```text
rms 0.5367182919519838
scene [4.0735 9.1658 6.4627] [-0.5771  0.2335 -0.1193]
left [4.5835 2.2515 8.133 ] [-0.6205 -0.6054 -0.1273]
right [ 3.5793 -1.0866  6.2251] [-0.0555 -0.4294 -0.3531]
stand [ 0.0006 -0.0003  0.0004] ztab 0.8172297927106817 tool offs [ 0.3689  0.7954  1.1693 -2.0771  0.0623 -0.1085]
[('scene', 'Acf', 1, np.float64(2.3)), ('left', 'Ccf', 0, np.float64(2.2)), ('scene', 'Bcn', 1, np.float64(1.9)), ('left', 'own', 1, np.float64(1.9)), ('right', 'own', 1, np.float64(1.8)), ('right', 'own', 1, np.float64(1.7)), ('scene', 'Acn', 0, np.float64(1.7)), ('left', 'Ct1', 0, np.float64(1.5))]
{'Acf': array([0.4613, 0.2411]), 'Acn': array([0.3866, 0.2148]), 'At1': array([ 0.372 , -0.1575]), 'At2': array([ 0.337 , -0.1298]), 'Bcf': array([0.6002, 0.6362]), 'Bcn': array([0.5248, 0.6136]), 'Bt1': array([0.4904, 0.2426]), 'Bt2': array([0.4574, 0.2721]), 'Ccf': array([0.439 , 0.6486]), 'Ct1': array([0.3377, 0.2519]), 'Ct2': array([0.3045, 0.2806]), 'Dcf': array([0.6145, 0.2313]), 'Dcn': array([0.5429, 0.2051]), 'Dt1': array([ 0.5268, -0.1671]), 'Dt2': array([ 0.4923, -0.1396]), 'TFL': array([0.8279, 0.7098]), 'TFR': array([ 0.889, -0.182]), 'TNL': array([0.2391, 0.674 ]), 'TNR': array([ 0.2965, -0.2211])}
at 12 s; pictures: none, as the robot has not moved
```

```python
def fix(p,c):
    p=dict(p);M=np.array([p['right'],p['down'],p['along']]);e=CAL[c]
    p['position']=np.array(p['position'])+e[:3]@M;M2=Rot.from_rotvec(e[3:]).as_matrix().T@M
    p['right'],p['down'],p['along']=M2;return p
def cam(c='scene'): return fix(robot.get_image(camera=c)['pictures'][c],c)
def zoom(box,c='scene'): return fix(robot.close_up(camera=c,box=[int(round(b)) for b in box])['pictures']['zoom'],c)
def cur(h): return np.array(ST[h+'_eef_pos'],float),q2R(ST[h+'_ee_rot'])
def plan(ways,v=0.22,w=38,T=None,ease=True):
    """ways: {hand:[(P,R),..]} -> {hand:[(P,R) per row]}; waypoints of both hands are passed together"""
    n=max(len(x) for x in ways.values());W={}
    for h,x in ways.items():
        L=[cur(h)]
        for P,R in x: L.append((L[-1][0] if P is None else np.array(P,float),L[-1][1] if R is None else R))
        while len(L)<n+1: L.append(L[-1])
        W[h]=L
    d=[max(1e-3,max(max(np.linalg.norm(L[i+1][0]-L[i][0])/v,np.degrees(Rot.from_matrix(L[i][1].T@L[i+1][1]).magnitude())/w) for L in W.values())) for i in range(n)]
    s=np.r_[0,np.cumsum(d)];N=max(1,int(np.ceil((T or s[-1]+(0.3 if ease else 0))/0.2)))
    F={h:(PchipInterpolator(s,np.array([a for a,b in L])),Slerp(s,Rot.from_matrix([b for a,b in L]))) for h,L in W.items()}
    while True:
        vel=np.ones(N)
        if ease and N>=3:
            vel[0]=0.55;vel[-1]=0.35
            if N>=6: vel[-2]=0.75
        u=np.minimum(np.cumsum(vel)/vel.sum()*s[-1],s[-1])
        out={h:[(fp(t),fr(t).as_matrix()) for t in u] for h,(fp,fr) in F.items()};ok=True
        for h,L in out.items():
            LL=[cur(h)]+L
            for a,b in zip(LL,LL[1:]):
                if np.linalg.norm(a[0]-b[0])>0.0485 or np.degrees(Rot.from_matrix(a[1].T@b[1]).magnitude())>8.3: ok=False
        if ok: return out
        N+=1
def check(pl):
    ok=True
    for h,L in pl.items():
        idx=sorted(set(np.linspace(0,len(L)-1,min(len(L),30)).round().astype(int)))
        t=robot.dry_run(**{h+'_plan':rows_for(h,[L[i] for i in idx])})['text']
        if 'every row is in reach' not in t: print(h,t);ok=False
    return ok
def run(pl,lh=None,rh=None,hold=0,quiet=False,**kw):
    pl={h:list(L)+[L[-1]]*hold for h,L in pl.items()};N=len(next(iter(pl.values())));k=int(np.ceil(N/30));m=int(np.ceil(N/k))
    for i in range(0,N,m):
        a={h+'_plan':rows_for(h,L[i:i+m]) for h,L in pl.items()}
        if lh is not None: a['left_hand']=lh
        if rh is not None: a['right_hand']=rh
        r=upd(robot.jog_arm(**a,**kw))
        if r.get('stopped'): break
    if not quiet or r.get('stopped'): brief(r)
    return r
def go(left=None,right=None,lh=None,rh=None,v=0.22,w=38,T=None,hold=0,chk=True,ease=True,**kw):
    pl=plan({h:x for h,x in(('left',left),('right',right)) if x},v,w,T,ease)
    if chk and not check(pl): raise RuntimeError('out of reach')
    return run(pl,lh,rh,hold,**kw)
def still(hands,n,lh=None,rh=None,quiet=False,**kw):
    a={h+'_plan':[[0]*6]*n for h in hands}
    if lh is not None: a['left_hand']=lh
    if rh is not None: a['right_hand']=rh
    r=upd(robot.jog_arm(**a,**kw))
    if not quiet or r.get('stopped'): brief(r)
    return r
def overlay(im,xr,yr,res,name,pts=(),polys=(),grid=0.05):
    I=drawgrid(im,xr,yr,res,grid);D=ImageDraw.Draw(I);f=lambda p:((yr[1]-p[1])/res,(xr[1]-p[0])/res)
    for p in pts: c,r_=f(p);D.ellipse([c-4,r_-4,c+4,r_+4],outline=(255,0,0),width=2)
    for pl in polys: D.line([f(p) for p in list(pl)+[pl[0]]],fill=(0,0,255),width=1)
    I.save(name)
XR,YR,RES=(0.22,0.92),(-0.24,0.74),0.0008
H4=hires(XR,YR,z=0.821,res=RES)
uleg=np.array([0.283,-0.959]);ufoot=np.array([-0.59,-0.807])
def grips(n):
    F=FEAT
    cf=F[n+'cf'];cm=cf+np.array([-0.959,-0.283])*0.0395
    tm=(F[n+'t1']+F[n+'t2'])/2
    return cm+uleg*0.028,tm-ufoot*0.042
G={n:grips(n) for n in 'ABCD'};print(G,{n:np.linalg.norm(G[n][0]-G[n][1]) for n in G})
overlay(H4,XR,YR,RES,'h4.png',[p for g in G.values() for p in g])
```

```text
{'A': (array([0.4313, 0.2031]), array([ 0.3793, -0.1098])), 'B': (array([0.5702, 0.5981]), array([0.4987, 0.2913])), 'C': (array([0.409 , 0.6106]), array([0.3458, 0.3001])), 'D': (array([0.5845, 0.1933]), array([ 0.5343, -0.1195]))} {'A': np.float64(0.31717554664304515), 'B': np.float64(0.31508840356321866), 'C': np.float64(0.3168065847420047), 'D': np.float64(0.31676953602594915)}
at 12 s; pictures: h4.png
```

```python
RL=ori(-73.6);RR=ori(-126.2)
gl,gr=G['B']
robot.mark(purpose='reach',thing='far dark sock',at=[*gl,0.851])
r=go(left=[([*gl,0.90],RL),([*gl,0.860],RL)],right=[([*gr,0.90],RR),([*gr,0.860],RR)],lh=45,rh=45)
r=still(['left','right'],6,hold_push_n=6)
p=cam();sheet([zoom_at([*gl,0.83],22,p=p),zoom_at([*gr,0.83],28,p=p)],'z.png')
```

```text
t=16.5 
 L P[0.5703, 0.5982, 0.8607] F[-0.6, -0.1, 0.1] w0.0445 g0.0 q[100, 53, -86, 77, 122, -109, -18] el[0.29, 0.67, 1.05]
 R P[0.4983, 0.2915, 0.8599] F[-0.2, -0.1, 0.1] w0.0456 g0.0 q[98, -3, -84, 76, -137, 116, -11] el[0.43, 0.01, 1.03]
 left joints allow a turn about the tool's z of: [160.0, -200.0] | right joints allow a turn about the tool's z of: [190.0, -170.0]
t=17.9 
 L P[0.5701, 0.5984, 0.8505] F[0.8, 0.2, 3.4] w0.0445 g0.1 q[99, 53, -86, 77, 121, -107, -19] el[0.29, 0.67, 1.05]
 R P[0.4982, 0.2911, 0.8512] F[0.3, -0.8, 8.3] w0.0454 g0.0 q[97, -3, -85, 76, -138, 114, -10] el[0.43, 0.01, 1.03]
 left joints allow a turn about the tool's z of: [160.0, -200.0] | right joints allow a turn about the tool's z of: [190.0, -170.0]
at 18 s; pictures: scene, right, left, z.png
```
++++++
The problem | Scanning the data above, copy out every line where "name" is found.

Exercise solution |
def overlay(im,xr,yr,res,name,pts=(),polys=(),grid=0.05):
    I.save(name)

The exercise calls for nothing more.